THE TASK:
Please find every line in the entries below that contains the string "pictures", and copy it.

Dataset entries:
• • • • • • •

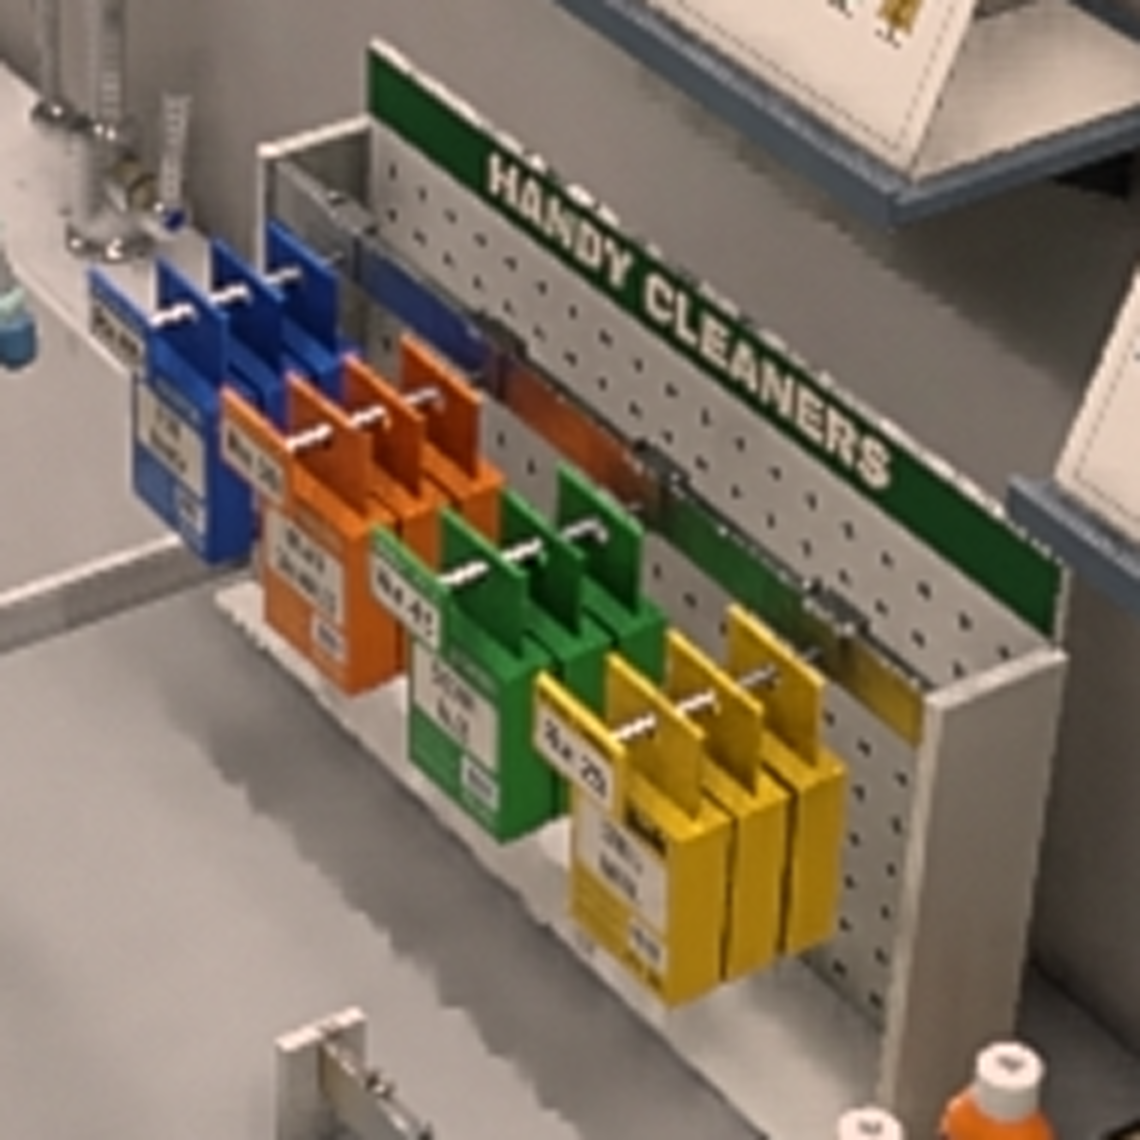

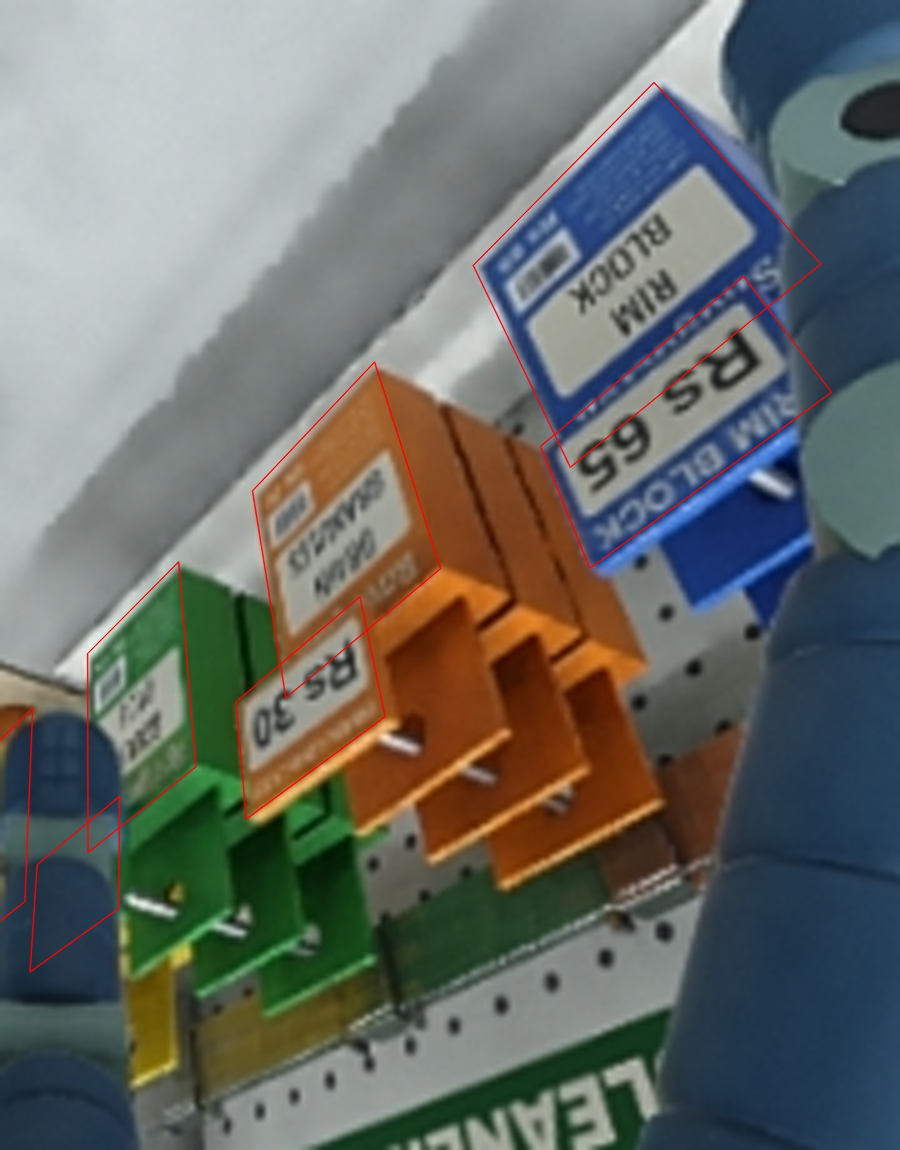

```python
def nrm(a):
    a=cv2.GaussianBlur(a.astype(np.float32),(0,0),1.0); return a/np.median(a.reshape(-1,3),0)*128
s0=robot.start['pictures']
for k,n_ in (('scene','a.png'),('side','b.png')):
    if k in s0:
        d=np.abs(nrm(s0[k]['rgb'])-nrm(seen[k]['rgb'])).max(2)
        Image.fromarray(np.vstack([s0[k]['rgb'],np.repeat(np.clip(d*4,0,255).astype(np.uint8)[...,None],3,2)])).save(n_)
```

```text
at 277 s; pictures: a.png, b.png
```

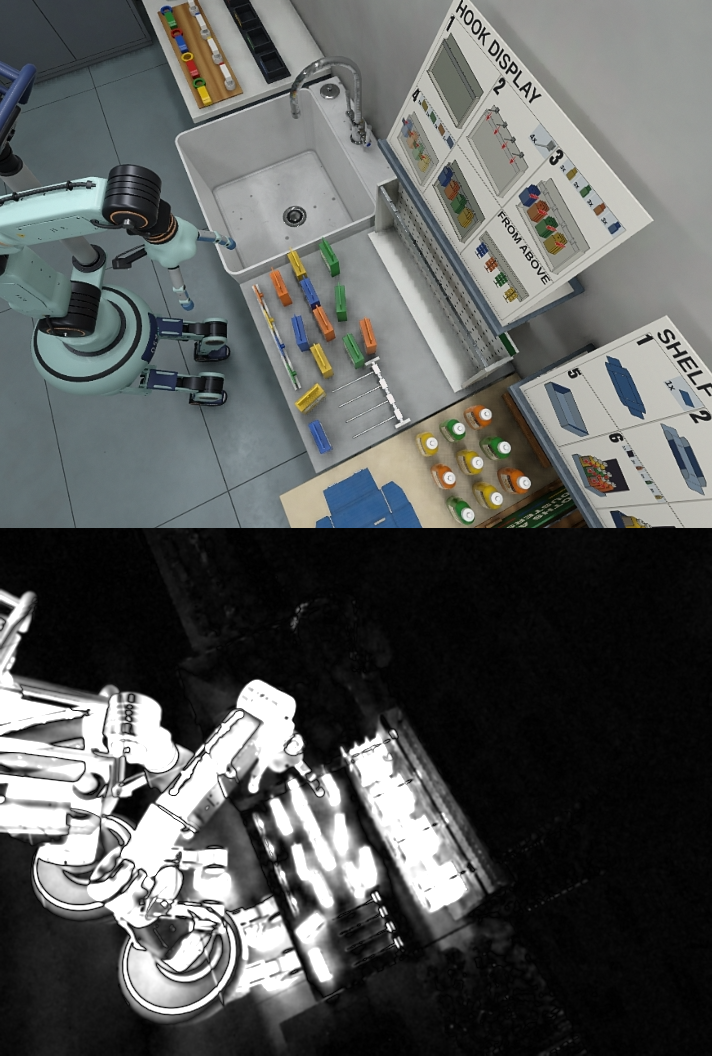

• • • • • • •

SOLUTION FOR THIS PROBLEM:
s0=robot.start['pictures']
at 277 s; pictures: a.png, b.png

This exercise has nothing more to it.